I Smell Bad Data: Mexico City Ranked 5th Dirtiest City

The “Mercer Human Resource Consulting’s 2007 Health and Sanitation Rankings” put Mexico City 5th on their list of the world’s dirtiest cities.

This might be a fair ranking among giant mega-cities (as in the world’s top 20 most populated cities). But as I flipped through the slideshow on Forbes.com, and read the facts/figures of the other cities, I’ve grown extremely skeptical of this ranking, and suspect that if I traveled to any of the other cities on this list, I’d see conditions far worse than here in Mexico City.

Take Luanda, Angola: A “portion of the population lives in settlements called musseques built on hardened waste.”

Or Niamey, Niger: “Niamey is a cesspool of pollution and waste. In a country with a total population just under 14 million, the healthy life expectancy at birth is 35 for males and 36 for females, thanks in part to poor sanitation and drinkable water. About one in four children raised here will die before age 5, the World Health Organization says.”

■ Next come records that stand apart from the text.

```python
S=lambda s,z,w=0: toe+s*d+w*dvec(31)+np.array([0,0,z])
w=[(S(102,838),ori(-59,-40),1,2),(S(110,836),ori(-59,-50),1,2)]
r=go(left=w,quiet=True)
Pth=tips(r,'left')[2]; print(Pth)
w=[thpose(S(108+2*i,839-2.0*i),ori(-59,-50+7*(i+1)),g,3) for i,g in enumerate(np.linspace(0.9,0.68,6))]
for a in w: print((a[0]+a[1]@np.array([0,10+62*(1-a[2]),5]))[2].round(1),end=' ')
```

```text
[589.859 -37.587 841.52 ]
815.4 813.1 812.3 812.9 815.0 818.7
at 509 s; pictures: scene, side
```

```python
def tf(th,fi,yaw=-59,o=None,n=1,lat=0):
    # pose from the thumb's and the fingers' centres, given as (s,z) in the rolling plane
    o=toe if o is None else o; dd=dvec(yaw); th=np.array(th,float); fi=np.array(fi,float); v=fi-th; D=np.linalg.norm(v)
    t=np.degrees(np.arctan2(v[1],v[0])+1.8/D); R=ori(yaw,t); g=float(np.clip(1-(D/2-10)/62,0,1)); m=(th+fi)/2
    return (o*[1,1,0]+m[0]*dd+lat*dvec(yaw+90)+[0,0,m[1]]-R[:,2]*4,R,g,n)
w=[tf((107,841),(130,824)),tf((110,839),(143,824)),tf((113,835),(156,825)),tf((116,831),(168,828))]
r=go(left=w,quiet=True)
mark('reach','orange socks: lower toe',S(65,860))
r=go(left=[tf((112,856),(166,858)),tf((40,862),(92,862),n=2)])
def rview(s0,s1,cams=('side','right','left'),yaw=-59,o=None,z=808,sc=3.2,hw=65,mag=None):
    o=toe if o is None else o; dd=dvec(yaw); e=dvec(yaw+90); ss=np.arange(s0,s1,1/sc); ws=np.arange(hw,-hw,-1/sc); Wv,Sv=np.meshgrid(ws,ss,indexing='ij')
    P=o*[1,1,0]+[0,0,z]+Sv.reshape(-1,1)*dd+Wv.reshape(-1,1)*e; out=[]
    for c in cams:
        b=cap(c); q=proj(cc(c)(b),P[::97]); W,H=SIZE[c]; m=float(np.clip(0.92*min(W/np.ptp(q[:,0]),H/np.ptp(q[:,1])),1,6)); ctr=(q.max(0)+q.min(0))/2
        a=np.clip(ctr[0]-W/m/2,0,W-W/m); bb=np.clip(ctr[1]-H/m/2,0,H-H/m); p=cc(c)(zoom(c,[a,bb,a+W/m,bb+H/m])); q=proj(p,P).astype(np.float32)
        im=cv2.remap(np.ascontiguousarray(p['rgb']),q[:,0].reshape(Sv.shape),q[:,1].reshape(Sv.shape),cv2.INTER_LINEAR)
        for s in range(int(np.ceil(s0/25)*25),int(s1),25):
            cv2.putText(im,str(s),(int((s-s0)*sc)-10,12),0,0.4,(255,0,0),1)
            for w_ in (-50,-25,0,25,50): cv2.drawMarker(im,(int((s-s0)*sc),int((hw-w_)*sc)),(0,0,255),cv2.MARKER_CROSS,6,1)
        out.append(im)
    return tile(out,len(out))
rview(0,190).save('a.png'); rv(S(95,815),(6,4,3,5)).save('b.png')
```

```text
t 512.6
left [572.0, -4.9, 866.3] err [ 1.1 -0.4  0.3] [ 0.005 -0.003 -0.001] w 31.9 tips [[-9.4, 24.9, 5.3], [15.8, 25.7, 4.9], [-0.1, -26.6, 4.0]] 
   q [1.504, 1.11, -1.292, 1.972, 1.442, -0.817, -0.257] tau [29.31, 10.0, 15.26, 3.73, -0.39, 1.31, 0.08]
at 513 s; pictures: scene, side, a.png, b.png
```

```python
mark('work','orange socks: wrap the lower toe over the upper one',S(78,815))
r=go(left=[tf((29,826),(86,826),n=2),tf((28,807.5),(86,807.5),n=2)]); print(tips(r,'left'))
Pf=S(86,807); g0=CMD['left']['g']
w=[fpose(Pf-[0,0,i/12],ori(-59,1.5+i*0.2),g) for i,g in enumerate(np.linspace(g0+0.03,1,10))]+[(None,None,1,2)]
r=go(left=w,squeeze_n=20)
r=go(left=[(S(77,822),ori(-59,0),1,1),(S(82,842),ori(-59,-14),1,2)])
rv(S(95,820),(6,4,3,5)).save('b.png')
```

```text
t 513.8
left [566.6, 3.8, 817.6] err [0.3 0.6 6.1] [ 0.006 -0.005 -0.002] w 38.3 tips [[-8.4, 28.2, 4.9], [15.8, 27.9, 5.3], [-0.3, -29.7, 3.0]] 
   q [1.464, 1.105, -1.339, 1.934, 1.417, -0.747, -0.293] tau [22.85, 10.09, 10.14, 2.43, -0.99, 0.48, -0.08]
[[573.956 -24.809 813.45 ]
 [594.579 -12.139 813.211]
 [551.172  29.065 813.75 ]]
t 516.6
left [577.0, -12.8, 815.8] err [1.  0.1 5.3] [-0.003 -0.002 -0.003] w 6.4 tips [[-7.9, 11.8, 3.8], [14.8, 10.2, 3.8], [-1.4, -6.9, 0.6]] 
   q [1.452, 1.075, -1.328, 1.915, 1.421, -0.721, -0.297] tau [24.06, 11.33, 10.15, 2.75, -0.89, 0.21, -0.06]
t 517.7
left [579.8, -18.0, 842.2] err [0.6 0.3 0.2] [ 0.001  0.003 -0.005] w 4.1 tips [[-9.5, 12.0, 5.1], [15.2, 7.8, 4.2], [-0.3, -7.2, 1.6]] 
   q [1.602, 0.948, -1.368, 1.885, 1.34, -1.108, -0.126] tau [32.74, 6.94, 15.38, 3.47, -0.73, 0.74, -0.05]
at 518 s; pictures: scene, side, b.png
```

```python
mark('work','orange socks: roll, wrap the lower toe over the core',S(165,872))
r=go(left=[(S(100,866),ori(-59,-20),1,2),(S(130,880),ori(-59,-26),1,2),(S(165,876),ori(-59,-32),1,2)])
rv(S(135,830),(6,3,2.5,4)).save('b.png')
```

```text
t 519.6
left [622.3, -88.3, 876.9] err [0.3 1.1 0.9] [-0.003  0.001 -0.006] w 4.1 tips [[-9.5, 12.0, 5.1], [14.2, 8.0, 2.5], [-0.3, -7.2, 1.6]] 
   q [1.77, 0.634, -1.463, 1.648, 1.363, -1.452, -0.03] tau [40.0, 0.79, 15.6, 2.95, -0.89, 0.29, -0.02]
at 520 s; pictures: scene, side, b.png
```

And Baghdad, Iraq: “Fatal outbreaks of cholera struck several provinces of the country, including Baghdad from August 2007 to December 2007.”

About Mexico City, Forbes says: “Mexico City, Mexico, ranks No. 5 on this year’s list. Residents can thank industrial and automobile emissions for air quality so bad that city ozone levels fail to meet World Health Organization standards an estimated 300 days of the year. But things could be worse.

“Mexico City has actually seen great improvement recently in terms of air pollution,” says Dave Calkins, founder of the Sierra Nevada Air Quality Group and former chief of the Air Planning Branch of the U.S. Environmental Protection Agency in San Francisco. “So much so that the government actually has to campaign to let everyone know that pollution is still a problem.”

I agree. The blue skies here are deceiving since they don’t scream ozone alert, but when I moved here, I expected far worse air. In New York, I was already acquainted with layers of black soot on my windowsills — and in my lungs. You’d think if things were so god-awful as to be the 5th dirtiest city in the word we’d all be keeling over before middle-age. But no: The life expectancy in New York is 77, in Mexico City it’s 70. By comparison, in “cesspool” Niamey, it’s 35.5.

But what is Niamey’s ranking? 21!

One thought on “I Smell Bad Data: Mexico City Ranked 5th Dirtiest City

  1. Guy Courchesne says:

    Forbes is definitely incorrect in placing Mexico City 5th, and in the stat that there were 300 days in 2007 (or 2006 for that matter) that Mexico City failed WHO standards. Their data must be coming from the late 90’s.

    One can see the actual data, current and historical at http://www.sma.df.gob.mx/simat/

    I’ve been living in Mexico City since 2000. When I arrived, I noticed the bad air quality. But, the city has put in many programs to reduce 6 categories of pollution and has largely succeeded in most of the categories. Ozone and PM10 can still be a problem, but it doesn’t rise above WHO ‘bad’ standards more than 2 or 3 days a year, usually in winter when thermal inversion can provoke the problem. 2 or 3 days is hardly 300!